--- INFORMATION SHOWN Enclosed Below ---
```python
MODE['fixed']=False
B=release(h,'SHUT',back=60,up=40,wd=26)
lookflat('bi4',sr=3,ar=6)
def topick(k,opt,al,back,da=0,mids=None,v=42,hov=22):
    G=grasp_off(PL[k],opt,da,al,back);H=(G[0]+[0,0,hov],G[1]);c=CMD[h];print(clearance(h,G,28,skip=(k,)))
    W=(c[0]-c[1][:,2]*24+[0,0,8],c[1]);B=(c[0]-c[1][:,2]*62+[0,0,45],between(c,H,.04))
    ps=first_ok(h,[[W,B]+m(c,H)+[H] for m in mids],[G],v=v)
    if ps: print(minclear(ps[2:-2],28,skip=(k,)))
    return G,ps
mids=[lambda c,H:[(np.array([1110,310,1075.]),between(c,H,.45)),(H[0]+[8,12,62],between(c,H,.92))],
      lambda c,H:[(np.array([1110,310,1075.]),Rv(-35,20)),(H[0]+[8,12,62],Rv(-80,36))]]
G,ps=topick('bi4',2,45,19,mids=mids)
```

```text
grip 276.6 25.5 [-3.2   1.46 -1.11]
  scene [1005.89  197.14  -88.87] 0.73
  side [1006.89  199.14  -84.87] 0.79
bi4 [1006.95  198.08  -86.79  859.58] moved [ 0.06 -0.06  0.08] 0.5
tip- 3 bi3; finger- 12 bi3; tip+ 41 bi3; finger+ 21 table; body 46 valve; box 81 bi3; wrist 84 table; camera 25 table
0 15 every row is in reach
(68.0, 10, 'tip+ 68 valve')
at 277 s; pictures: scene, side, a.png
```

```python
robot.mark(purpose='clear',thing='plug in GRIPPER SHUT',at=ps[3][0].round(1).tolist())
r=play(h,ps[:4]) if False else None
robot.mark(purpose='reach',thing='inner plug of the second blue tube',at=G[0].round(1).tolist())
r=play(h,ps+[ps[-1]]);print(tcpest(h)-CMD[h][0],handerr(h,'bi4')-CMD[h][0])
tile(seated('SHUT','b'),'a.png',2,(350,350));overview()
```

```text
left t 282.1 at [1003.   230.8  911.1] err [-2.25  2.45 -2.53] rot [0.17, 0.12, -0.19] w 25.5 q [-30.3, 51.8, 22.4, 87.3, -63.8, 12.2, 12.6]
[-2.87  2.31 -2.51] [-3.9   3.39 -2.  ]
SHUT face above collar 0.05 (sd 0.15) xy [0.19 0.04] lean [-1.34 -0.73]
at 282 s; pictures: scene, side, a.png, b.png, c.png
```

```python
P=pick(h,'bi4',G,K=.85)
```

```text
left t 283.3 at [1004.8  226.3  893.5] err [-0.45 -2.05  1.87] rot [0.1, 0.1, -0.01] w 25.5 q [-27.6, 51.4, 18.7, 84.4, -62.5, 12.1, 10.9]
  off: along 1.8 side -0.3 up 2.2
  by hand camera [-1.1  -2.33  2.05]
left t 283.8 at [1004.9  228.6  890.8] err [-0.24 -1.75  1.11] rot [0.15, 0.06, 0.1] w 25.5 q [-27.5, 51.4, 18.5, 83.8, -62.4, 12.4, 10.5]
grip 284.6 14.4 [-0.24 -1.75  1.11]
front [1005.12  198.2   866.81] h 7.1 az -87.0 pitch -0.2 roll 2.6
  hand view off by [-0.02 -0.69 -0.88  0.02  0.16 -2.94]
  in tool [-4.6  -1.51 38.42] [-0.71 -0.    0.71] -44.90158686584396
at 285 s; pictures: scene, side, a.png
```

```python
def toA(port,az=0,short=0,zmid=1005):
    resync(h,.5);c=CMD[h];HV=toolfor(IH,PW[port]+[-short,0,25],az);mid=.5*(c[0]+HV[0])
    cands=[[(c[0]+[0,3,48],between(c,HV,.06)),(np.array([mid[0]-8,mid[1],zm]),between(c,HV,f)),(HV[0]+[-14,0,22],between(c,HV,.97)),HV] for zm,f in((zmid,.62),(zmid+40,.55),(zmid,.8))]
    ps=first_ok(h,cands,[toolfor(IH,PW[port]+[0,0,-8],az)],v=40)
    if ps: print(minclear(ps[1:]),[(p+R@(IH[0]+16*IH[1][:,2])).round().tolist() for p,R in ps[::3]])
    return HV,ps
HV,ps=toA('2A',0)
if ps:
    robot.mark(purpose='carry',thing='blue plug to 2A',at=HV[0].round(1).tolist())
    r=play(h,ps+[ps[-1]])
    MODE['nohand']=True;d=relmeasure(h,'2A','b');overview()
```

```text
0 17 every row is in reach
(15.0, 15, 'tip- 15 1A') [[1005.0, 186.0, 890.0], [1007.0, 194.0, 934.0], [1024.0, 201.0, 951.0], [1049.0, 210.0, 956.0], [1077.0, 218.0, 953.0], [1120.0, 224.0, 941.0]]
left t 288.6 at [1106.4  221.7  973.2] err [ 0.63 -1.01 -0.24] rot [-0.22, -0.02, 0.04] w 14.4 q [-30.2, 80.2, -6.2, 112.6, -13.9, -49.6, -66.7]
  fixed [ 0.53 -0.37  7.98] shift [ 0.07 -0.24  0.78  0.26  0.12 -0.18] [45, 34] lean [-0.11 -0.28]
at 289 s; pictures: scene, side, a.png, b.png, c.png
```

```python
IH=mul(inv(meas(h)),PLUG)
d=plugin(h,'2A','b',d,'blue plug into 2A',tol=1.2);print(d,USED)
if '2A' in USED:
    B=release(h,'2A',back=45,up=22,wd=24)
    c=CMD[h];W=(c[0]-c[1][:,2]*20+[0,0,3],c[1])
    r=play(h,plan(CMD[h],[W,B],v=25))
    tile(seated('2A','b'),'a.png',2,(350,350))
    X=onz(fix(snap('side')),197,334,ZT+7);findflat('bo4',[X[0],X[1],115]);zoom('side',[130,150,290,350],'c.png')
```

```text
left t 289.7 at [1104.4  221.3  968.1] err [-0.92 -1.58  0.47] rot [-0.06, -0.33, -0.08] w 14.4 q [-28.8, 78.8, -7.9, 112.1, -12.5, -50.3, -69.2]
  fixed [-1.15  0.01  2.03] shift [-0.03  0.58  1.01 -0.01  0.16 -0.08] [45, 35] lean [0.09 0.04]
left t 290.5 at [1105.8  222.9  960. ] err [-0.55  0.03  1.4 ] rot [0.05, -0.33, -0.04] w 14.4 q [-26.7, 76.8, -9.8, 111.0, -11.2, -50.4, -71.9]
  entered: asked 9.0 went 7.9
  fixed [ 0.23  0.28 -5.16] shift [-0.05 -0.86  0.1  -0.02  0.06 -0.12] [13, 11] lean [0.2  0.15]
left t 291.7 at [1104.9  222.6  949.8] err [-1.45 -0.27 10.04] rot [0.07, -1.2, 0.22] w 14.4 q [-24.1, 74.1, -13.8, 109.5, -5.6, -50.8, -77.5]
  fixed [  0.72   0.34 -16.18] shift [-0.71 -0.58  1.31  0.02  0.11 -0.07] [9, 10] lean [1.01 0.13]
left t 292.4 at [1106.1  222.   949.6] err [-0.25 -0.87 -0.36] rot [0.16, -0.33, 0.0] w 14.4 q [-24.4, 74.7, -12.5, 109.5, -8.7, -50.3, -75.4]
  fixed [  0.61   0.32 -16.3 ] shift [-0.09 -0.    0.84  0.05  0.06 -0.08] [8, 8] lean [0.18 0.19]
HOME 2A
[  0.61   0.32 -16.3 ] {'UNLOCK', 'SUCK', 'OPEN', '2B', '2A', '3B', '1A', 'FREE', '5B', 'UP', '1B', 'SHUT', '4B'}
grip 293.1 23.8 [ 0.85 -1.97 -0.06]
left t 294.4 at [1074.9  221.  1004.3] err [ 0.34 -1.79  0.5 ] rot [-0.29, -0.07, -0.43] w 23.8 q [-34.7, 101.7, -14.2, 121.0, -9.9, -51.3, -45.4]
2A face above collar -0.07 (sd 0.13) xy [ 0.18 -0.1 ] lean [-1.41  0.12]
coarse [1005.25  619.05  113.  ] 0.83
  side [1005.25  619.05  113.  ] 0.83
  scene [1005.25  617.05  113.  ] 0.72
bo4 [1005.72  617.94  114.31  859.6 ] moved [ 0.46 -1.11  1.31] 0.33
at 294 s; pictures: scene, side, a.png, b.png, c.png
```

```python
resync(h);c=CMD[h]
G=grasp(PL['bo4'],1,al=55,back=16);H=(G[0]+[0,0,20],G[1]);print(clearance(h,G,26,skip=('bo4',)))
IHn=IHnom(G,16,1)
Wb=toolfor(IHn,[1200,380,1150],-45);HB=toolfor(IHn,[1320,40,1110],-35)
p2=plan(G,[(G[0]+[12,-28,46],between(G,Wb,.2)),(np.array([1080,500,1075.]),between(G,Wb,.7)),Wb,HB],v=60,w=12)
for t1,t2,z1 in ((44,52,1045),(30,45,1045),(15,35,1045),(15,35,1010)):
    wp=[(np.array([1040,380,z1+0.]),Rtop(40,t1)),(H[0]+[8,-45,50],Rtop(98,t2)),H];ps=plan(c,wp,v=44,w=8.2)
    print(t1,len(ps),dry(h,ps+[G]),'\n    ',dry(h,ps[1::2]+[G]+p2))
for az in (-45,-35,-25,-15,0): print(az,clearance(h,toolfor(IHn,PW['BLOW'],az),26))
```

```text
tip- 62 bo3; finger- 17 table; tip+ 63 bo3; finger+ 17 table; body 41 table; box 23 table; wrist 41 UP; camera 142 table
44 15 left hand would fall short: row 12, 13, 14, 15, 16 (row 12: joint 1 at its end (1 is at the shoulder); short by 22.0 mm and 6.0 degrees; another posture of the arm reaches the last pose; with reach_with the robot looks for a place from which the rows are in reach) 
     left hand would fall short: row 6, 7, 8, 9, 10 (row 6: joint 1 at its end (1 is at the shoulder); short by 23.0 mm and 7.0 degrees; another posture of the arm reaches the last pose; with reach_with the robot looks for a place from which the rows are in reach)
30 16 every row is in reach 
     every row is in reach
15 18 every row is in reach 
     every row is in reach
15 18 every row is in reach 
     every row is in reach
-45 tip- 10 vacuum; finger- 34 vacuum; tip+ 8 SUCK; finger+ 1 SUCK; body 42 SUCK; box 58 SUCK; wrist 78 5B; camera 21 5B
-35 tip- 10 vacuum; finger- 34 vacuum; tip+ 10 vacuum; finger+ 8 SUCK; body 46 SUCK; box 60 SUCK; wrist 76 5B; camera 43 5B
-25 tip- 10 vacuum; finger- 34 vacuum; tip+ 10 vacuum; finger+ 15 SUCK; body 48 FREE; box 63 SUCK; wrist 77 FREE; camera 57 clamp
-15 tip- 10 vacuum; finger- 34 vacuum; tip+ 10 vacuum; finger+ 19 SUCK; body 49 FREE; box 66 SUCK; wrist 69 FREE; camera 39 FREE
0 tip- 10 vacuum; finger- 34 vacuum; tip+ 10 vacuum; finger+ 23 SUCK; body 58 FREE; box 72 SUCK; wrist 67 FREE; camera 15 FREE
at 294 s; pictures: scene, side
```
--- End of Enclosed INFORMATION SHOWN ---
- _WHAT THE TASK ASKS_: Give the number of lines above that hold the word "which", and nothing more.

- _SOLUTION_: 2